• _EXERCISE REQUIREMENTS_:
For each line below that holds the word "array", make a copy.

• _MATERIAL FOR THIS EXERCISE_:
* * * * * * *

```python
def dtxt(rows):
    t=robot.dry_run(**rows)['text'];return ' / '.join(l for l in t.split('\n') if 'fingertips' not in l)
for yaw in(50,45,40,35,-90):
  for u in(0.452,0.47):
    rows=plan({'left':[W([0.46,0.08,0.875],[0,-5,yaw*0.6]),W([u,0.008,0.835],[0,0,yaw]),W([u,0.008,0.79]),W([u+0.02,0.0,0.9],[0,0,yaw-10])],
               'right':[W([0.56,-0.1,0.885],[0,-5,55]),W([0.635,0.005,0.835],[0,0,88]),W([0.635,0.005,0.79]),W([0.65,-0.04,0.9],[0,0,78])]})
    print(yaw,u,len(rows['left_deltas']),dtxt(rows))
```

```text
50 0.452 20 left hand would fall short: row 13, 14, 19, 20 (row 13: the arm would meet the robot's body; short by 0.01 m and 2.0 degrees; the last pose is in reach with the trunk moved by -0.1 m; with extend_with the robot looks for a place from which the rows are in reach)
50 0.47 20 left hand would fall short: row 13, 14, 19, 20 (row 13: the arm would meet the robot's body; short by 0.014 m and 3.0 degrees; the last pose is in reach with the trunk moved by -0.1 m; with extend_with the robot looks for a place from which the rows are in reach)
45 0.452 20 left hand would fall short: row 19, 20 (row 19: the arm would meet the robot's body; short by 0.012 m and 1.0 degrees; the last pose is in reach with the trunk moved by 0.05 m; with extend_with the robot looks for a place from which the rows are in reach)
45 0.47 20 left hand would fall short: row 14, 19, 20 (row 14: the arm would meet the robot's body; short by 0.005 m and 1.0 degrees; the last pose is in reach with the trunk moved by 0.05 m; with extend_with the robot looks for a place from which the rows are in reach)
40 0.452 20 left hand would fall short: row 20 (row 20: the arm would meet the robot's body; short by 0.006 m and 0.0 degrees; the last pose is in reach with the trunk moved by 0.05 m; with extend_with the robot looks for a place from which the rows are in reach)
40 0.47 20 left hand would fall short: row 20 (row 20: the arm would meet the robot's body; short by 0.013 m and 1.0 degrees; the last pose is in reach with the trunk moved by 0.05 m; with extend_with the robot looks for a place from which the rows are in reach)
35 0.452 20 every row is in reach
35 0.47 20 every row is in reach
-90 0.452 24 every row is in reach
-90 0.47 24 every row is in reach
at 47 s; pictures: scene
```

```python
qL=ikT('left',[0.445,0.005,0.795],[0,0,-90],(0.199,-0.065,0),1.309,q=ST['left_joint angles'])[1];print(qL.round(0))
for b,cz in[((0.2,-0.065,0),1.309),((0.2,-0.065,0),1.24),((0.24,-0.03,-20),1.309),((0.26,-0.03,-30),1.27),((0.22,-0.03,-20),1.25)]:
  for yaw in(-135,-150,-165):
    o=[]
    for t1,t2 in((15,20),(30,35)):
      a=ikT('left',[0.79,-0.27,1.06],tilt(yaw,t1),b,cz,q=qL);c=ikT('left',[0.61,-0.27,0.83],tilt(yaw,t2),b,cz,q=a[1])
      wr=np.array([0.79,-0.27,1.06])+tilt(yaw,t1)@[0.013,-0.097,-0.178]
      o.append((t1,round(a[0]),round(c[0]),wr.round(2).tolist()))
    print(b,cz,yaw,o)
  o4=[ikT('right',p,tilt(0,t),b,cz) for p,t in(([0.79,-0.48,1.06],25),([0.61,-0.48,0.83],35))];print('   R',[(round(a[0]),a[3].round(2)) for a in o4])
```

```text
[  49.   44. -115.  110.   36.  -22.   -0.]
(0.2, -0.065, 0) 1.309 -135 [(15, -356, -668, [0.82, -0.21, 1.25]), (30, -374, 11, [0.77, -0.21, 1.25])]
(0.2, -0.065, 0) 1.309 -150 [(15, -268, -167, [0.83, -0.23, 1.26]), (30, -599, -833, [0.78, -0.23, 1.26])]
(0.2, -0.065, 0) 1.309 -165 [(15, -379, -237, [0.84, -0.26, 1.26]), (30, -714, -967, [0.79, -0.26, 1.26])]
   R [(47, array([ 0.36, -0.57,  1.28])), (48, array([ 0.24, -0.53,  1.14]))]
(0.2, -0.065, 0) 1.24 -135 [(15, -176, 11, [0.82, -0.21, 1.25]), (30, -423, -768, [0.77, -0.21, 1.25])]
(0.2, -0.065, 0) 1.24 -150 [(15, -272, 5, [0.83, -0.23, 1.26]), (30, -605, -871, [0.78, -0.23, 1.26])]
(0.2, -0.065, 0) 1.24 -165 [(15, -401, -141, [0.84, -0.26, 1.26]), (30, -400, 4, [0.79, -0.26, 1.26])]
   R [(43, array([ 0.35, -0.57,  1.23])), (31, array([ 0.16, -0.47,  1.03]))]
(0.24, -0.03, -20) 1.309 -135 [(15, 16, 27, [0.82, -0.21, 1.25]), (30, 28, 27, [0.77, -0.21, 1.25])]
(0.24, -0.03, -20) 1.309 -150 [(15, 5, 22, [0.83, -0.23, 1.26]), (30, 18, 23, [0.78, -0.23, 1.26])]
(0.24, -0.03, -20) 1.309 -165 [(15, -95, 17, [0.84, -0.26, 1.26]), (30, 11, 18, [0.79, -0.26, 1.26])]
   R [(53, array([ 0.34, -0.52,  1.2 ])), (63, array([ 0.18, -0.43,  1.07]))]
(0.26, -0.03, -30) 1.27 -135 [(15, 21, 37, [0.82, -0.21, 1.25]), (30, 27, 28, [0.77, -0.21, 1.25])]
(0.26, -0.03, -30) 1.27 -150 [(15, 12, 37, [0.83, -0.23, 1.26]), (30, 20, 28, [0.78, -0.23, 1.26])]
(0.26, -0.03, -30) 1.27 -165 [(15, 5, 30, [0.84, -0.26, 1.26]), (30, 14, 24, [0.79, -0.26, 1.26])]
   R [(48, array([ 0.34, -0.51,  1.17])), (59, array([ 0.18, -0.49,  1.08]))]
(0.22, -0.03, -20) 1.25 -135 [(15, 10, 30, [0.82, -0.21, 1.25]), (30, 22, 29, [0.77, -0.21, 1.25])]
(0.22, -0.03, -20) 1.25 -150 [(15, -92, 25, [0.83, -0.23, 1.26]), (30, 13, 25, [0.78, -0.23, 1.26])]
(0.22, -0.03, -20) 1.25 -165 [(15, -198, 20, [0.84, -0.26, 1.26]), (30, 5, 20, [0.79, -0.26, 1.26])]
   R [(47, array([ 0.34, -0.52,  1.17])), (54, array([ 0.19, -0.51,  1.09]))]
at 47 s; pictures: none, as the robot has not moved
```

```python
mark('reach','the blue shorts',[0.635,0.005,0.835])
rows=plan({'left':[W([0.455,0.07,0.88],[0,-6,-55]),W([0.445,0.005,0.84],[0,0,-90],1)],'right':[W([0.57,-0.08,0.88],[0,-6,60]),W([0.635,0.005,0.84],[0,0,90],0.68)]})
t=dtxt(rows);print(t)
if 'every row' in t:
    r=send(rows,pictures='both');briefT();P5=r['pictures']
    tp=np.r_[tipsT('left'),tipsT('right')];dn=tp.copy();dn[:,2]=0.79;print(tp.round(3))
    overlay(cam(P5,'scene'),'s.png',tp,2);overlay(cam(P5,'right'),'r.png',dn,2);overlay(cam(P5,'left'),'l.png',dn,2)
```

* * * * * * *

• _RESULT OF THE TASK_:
      wr=np.array([0.79,-0.27,1.06])+tilt(yaw,t1)@[0.013,-0.097,-0.178]
   R [(47, array([ 0.36, -0.57,  1.28])), (48, array([ 0.24, -0.53,  1.14]))]
   R [(43, array([ 0.35, -0.57,  1.23])), (31, array([ 0.16, -0.47,  1.03]))]
   R [(53, array([ 0.34, -0.52,  1.2 ])), (63, array([ 0.18, -0.43,  1.07]))]
   R [(48, array([ 0.34, -0.51,  1.17])), (59, array([ 0.18, -0.49,  1.08]))]
   R [(47, array([ 0.34, -0.52,  1.17])), (54, array([ 0.19, -0.51,  1.09]))]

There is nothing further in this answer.